Longer hikes are available in the park interior, from long day hikes to overnight backpacking trips. Day hikes are relatively easy to arrange, with no permit required. On the other hand, backpacking overnights require permits, bear resistant food containers, and entering into the difficult-to-negotiate Denali National Park Backcountry Quota System. If you are looking to go into the backcountry before and/or after a stay at EarthSong, talk to Jon when you arrive and he can give you more specific tips about places to go and how to deal with the quota system.
Many guests participate in ranger-led activities, such as evening programs and ranger-led hikes. A stop at the park visitor center is an excellent idea, and there you can see what is on the schedule for the upcoming week.

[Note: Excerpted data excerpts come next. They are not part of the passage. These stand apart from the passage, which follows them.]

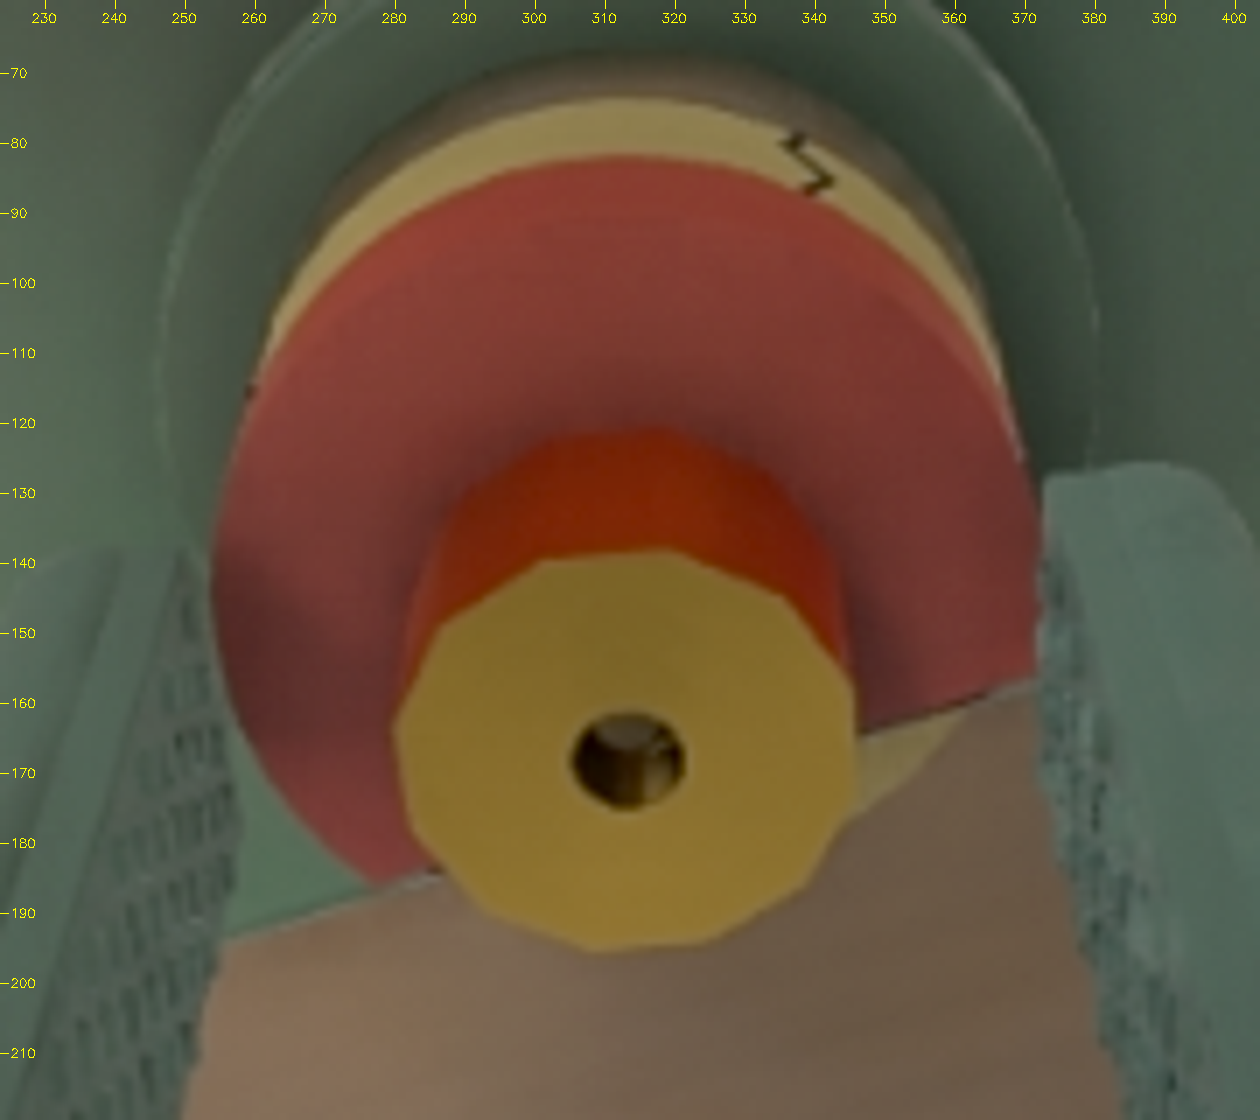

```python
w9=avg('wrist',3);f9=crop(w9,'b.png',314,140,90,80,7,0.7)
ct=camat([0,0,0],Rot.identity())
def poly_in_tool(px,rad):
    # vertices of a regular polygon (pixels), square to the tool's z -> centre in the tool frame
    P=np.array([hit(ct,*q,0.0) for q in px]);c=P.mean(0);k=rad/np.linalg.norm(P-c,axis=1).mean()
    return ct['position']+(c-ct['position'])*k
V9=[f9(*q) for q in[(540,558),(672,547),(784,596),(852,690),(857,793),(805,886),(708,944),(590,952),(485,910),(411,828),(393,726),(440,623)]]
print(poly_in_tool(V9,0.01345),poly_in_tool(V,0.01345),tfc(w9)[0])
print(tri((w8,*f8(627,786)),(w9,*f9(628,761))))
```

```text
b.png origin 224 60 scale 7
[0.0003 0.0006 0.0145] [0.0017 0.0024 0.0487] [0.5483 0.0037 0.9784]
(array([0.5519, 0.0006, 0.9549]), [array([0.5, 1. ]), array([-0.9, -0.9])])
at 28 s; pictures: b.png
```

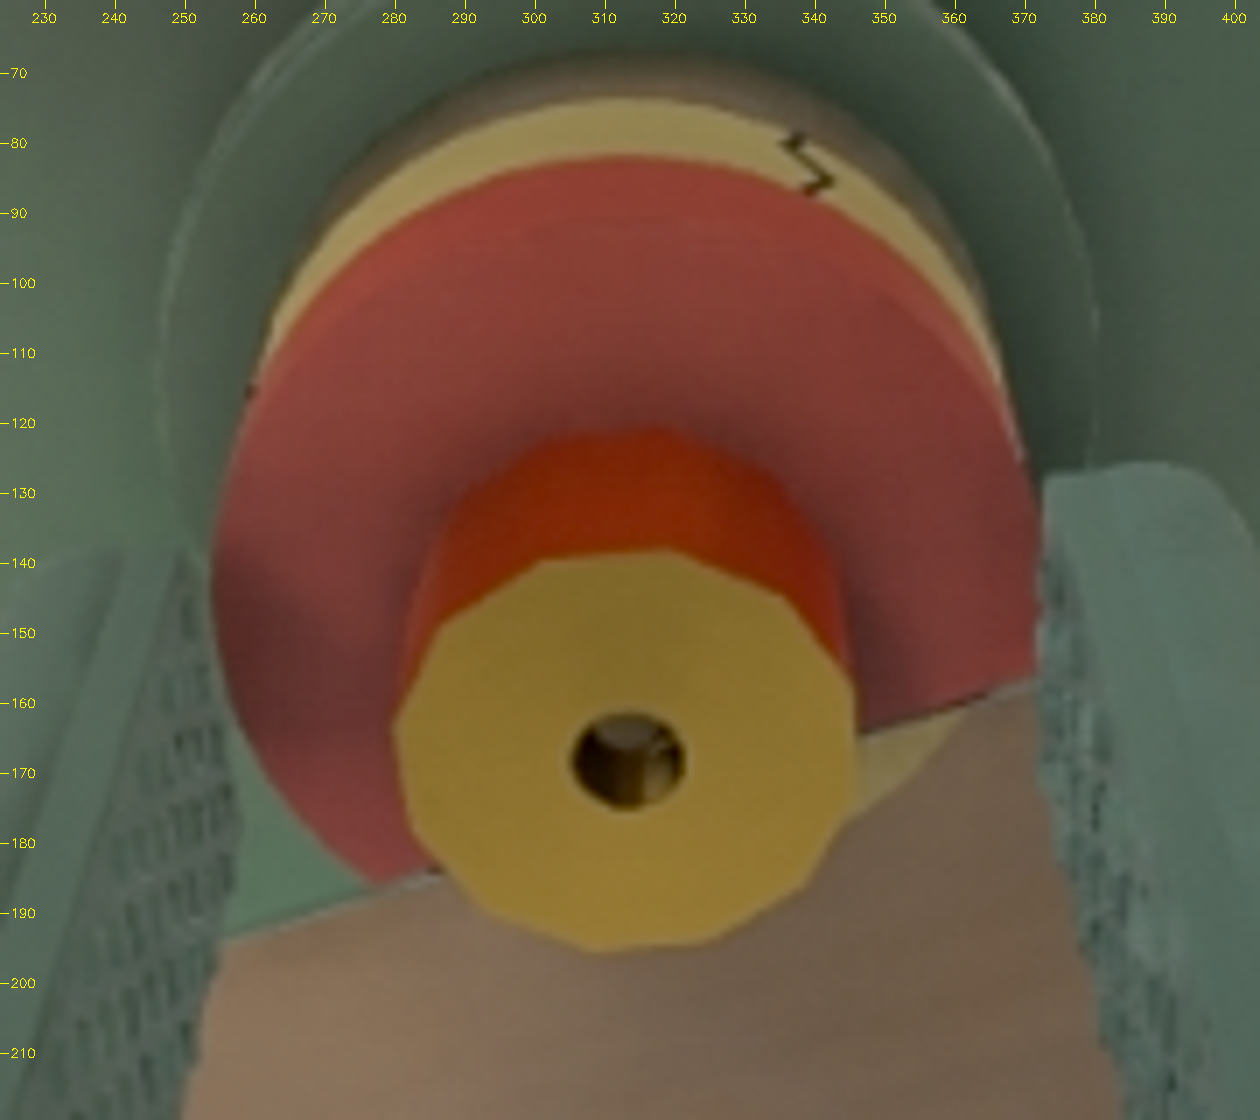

We have a few good activities at EarthSong that would warrant an extra day in the area. At the lodge itself we offer daily sled dog kennel tours, free to our cabin guests, every morning. Evening slide shows at the coffeehouse are a nice way to enjoy dinner or an evening snack. Day hiking on the tundra is difficult if you are looking to make mileage, but excellent if you wish to check out life on the permafrost…a must for all naturalists! Most guests looking to do some hiking in the area will drive to the pullout above 8 Mile Lake, at the end of our road, and go walking down the old mining trail. The pullout there is the best view of the Stampede Valley, and a view of Mt. McKinley when the clouds are thin.
But we cannot forget berry season! Mid-July will find the Cloudberries in season. An historically important berry for natives, our area has some of the greatest concentrations of cloudberries in the Interior. Some natives will set up camps and pick for a week, filling five gallon buckets. Blueberries come out by the middle or end of August, and we usually see a great crop. Low bush cranberries are ripe around Labor Day.
For late-summer and fall visitors, EarthSong has the best location in the park area for viewing Northern Lights. By the end of August, we are starting to see the night sky again, and many of our guests staying for at least a few nights have been rewarded with the Lights after midnight. For most people, seeing them in the fall is a better option than coming back up in January!
Denali National Park has so much to offer, so when planning a trip here you should consider being fair to yourselves and allotting enough time to get a flavor of the park. Karin and I, along with our staff, are committed to helping you get the most from your short visit. Come stay with us and let us show you why we live in the Denali neighborhood.